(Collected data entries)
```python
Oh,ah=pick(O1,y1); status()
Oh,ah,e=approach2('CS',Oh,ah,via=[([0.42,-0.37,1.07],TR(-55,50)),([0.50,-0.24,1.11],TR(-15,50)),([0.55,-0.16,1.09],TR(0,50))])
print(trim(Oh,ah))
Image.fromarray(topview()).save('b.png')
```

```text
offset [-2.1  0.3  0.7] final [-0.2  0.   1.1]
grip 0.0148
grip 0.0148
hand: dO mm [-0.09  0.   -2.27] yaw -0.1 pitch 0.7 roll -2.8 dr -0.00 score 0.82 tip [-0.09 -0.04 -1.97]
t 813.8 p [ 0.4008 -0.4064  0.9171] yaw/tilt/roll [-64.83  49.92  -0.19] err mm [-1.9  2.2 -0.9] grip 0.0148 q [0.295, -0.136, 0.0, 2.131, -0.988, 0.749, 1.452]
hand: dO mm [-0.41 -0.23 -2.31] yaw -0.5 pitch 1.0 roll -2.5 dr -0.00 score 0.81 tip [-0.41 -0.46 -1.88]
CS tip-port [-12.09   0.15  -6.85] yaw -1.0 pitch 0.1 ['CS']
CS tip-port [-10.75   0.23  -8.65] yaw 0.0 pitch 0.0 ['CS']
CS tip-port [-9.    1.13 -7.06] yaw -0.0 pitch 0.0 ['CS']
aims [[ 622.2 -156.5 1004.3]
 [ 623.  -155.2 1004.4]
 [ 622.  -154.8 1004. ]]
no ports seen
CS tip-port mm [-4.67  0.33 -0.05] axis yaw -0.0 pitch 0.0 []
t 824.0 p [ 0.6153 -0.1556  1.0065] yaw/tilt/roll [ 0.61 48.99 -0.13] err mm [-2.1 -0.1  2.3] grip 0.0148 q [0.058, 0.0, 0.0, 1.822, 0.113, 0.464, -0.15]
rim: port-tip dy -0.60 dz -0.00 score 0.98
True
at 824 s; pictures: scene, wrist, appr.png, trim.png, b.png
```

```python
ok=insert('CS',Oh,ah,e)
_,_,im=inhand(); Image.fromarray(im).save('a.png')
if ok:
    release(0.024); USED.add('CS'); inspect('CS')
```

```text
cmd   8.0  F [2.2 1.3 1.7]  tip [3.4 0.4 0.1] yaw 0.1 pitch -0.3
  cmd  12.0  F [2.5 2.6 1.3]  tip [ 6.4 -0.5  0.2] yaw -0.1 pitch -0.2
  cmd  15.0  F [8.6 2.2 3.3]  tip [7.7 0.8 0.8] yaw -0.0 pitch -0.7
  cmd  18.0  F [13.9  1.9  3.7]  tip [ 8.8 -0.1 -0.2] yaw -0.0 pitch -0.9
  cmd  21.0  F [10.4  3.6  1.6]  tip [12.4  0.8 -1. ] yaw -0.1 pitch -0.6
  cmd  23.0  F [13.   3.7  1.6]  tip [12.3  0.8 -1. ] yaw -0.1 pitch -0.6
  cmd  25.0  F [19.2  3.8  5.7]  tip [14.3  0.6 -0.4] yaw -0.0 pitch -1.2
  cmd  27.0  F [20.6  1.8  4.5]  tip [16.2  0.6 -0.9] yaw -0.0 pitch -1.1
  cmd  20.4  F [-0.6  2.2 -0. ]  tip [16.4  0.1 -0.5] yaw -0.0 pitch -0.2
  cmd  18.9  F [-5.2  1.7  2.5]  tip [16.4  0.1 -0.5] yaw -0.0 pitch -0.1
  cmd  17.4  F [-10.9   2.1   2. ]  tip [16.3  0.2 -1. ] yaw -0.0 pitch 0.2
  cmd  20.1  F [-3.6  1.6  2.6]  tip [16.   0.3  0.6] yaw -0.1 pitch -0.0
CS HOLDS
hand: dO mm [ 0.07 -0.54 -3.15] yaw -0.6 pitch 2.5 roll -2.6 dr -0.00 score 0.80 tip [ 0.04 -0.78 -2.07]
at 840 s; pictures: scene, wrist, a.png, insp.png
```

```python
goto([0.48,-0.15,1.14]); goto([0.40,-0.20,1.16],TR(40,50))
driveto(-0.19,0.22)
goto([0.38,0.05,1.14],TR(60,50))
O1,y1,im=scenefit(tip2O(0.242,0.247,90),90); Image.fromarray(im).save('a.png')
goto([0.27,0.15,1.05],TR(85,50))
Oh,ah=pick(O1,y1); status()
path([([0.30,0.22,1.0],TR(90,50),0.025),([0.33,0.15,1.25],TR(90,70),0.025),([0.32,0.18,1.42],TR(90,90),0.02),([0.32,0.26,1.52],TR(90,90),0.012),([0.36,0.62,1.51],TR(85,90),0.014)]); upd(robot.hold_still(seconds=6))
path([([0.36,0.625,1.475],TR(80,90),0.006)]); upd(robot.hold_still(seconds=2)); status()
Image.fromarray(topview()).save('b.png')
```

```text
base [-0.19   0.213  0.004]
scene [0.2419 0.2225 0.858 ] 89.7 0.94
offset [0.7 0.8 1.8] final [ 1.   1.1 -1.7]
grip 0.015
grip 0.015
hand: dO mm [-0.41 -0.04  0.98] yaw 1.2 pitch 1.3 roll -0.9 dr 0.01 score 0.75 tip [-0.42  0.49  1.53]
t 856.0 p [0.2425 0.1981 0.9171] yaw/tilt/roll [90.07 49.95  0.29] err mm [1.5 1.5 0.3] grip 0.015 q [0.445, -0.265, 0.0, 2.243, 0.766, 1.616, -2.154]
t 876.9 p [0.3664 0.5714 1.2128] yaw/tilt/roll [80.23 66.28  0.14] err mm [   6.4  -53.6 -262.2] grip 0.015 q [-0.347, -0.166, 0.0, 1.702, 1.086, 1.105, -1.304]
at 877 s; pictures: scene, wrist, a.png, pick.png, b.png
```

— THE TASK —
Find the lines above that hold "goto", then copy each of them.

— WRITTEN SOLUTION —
goto([0.48,-0.15,1.14]); goto([0.40,-0.20,1.16],TR(40,50))
goto([0.38,0.05,1.14],TR(60,50))
goto([0.27,0.15,1.05],TR(85,50))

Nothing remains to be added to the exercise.